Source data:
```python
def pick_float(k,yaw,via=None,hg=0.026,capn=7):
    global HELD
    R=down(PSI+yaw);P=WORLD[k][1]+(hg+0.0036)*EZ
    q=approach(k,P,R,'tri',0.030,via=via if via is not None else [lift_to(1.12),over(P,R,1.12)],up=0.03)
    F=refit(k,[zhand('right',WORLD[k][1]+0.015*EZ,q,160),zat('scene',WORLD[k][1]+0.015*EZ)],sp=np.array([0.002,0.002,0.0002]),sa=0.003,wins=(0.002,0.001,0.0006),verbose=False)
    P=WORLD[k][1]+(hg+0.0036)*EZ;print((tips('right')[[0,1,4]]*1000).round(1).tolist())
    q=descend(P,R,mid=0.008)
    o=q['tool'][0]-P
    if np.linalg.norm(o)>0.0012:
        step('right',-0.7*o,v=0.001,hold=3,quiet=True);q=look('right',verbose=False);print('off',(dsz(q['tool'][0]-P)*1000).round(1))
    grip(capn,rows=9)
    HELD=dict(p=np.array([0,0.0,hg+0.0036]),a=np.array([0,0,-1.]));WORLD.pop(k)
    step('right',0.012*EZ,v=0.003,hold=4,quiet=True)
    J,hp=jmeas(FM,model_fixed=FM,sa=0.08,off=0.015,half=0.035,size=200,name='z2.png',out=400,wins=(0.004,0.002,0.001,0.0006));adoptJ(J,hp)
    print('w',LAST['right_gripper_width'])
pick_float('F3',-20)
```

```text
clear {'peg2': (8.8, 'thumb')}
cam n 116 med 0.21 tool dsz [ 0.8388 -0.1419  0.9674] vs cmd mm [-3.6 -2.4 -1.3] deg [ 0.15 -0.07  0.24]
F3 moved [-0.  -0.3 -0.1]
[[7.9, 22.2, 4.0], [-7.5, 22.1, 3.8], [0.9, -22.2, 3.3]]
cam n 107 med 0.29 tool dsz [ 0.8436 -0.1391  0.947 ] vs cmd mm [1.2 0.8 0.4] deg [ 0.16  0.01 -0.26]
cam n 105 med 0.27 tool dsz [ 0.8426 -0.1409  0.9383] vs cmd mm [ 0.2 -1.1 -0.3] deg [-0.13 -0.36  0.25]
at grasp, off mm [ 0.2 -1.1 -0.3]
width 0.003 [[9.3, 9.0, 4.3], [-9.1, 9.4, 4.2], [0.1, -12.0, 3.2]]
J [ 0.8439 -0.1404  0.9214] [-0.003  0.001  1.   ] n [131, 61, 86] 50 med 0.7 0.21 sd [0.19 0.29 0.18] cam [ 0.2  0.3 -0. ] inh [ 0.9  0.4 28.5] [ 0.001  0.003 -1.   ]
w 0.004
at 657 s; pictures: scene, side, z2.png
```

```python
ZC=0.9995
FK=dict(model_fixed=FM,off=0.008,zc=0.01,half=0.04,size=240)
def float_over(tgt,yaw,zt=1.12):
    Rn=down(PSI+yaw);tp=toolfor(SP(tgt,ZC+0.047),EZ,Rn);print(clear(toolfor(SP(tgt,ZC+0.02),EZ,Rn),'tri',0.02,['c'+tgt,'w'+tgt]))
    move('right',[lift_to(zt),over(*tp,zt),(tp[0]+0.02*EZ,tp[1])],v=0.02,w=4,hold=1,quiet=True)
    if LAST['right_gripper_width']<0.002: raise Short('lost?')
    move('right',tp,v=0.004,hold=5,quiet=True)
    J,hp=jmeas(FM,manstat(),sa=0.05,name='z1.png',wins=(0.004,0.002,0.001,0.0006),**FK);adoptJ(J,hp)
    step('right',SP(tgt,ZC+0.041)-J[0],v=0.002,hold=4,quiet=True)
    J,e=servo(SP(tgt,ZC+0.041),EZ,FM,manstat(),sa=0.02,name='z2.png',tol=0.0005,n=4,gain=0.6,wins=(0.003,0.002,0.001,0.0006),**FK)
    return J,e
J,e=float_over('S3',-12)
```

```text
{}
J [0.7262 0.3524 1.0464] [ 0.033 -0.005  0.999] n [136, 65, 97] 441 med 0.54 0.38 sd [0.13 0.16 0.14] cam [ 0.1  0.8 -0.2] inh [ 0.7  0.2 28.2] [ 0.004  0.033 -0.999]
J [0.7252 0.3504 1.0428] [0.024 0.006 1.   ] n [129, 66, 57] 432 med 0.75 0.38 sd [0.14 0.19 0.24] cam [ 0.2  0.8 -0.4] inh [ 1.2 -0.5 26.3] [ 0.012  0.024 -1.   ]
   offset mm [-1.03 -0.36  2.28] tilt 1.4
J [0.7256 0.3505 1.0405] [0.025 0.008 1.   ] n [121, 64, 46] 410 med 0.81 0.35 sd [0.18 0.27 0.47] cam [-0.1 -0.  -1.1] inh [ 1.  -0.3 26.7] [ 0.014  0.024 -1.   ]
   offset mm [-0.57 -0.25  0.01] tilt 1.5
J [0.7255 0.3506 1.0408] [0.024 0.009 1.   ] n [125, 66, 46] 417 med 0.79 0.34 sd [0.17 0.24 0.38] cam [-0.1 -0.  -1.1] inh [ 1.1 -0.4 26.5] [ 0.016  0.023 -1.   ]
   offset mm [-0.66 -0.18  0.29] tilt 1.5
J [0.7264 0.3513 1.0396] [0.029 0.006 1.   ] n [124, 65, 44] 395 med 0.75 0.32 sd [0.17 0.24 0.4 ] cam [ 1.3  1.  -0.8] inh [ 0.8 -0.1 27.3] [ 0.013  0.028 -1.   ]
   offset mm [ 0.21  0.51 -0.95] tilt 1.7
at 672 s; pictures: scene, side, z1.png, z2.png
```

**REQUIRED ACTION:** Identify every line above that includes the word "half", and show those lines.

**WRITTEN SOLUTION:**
    J,hp=jmeas(FM,model_fixed=FM,sa=0.08,off=0.015,half=0.035,size=200,name='z2.png',out=400,wins=(0.004,0.002,0.001,0.0006));adoptJ(J,hp)
FK=dict(model_fixed=FM,off=0.008,zc=0.01,half=0.04,size=240)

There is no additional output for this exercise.